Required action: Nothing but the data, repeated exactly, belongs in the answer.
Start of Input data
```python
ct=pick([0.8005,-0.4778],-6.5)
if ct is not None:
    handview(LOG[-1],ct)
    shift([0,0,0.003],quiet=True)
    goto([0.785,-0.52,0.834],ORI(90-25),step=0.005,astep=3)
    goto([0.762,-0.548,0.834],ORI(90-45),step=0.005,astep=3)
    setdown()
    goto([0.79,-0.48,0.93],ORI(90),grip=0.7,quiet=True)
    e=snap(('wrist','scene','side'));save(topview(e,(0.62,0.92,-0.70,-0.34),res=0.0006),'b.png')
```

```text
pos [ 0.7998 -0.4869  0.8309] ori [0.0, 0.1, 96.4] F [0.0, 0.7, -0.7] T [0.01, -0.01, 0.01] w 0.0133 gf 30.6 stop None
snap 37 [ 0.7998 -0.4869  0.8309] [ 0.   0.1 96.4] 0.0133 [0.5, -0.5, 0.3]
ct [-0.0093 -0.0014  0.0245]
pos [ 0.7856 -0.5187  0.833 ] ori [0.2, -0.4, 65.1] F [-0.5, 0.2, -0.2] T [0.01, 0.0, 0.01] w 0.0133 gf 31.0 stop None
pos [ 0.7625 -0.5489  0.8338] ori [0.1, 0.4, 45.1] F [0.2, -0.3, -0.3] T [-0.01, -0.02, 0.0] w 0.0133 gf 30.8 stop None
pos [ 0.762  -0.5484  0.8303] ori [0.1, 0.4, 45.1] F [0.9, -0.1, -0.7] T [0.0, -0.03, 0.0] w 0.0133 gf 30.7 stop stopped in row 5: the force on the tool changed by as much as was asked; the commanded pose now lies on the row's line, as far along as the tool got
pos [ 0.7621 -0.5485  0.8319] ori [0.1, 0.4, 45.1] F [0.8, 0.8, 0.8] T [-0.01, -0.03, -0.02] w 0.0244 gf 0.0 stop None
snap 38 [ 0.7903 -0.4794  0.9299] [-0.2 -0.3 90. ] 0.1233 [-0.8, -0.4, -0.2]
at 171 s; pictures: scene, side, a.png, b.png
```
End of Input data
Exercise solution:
```python
ct=pick([0.8005,-0.4778],-6.5)
if ct is not None:
    handview(LOG[-1],ct)
    shift([0,0,0.003],quiet=True)
    goto([0.785,-0.52,0.834],ORI(90-25),step=0.005,astep=3)
    goto([0.762,-0.548,0.834],ORI(90-45),step=0.005,astep=3)
    setdown()
    goto([0.79,-0.48,0.93],ORI(90),grip=0.7,quiet=True)
    e=snap(('wrist','scene','side'));save(topview(e,(0.62,0.92,-0.70,-0.34),res=0.0006),'b.png')
```

```text
pos [ 0.7998 -0.4869  0.8309] ori [0.0, 0.1, 96.4] F [0.0, 0.7, -0.7] T [0.01, -0.01, 0.01] w 0.0133 gf 30.6 stop None
snap 37 [ 0.7998 -0.4869  0.8309] [ 0.   0.1 96.4] 0.0133 [0.5, -0.5, 0.3]
ct [-0.0093 -0.0014  0.0245]
pos [ 0.7856 -0.5187  0.833 ] ori [0.2, -0.4, 65.1] F [-0.5, 0.2, -0.2] T [0.01, 0.0, 0.01] w 0.0133 gf 31.0 stop None
pos [ 0.7625 -0.5489  0.8338] ori [0.1, 0.4, 45.1] F [0.2, -0.3, -0.3] T [-0.01, -0.02, 0.0] w 0.0133 gf 30.8 stop None
pos [ 0.762  -0.5484  0.8303] ori [0.1, 0.4, 45.1] F [0.9, -0.1, -0.7] T [0.0, -0.03, 0.0] w 0.0133 gf 30.7 stop stopped in row 5: the force on the tool changed by as much as was asked; the commanded pose now lies on the row's line, as far along as the tool got
pos [ 0.7621 -0.5485  0.8319] ori [0.1, 0.4, 45.1] F [0.8, 0.8, 0.8] T [-0.01, -0.03, -0.02] w 0.0244 gf 0.0 stop None
snap 38 [ 0.7903 -0.4794  0.9299] [-0.2 -0.3 90. ] 0.1233 [-0.8, -0.4, -0.2]
at 171 s; pictures: scene, side, a.png, b.png
```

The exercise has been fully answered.